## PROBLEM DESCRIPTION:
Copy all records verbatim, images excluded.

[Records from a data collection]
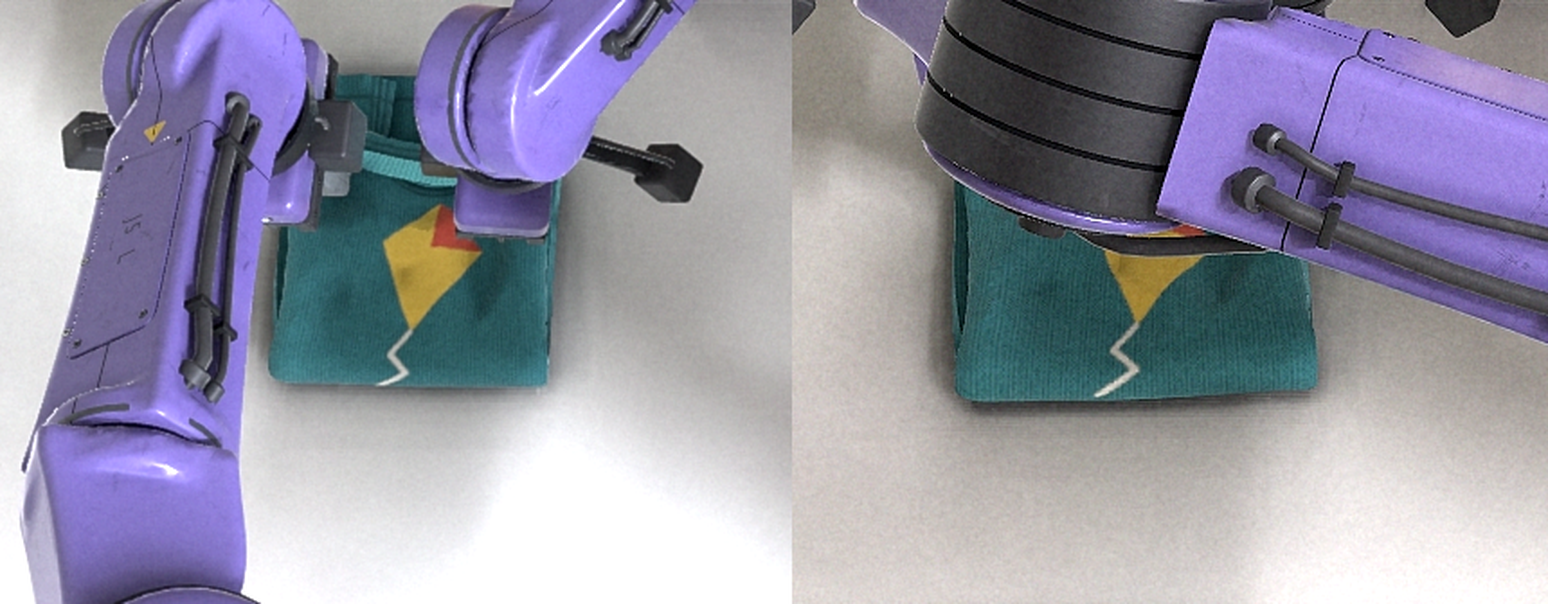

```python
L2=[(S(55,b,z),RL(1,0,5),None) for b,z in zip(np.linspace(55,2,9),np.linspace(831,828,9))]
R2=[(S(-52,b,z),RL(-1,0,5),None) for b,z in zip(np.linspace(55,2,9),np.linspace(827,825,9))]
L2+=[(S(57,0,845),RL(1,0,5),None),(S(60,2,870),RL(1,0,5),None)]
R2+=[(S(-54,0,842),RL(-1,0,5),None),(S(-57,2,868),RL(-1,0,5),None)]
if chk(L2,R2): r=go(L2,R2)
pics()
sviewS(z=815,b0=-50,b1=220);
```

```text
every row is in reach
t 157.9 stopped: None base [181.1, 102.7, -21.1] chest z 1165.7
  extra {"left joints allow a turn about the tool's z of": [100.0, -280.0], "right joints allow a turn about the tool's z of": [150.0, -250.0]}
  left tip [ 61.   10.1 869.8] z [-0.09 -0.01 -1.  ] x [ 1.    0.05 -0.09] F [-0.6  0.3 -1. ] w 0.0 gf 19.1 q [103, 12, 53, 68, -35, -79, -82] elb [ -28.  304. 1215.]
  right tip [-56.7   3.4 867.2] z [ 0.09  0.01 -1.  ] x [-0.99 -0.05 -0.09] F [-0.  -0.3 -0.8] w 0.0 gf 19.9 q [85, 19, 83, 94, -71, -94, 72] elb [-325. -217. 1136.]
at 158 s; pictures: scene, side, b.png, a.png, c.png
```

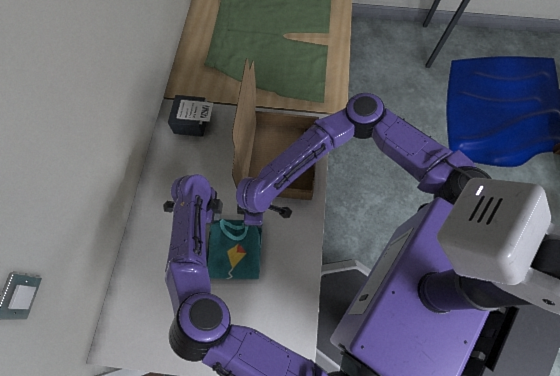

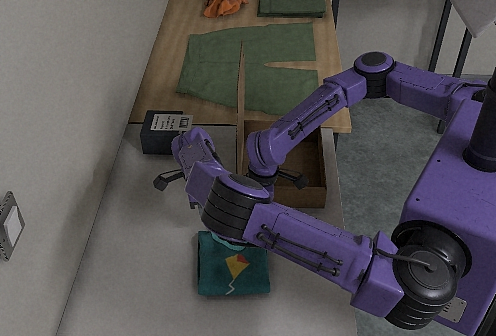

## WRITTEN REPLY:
```python
L2=[(S(55,b,z),RL(1,0,5),None) for b,z in zip(np.linspace(55,2,9),np.linspace(831,828,9))]
R2=[(S(-52,b,z),RL(-1,0,5),None) for b,z in zip(np.linspace(55,2,9),np.linspace(827,825,9))]
L2+=[(S(57,0,845),RL(1,0,5),None),(S(60,2,870),RL(1,0,5),None)]
R2+=[(S(-54,0,842),RL(-1,0,5),None),(S(-57,2,868),RL(-1,0,5),None)]
if chk(L2,R2): r=go(L2,R2)
pics()
sviewS(z=815,b0=-50,b1=220);
```

```text
every row is in reach
t 157.9 stopped: None base [181.1, 102.7, -21.1] chest z 1165.7
  extra {"left joints allow a turn about the tool's z of": [100.0, -280.0], "right joints allow a turn about the tool's z of": [150.0, -250.0]}
  left tip [ 61.   10.1 869.8] z [-0.09 -0.01 -1.  ] x [ 1.    0.05 -0.09] F [-0.6  0.3 -1. ] w 0.0 gf 19.1 q [103, 12, 53, 68, -35, -79, -82] elb [ -28.  304. 1215.]
  right tip [-56.7   3.4 867.2] z [ 0.09  0.01 -1.  ] x [-0.99 -0.05 -0.09] F [-0.  -0.3 -0.8] w 0.0 gf 19.9 q [85, 19, 83, 94, -71, -94, 72] elb [-325. -217. 1136.]
at 158 s; pictures: scene, side, b.png, a.png, c.png
```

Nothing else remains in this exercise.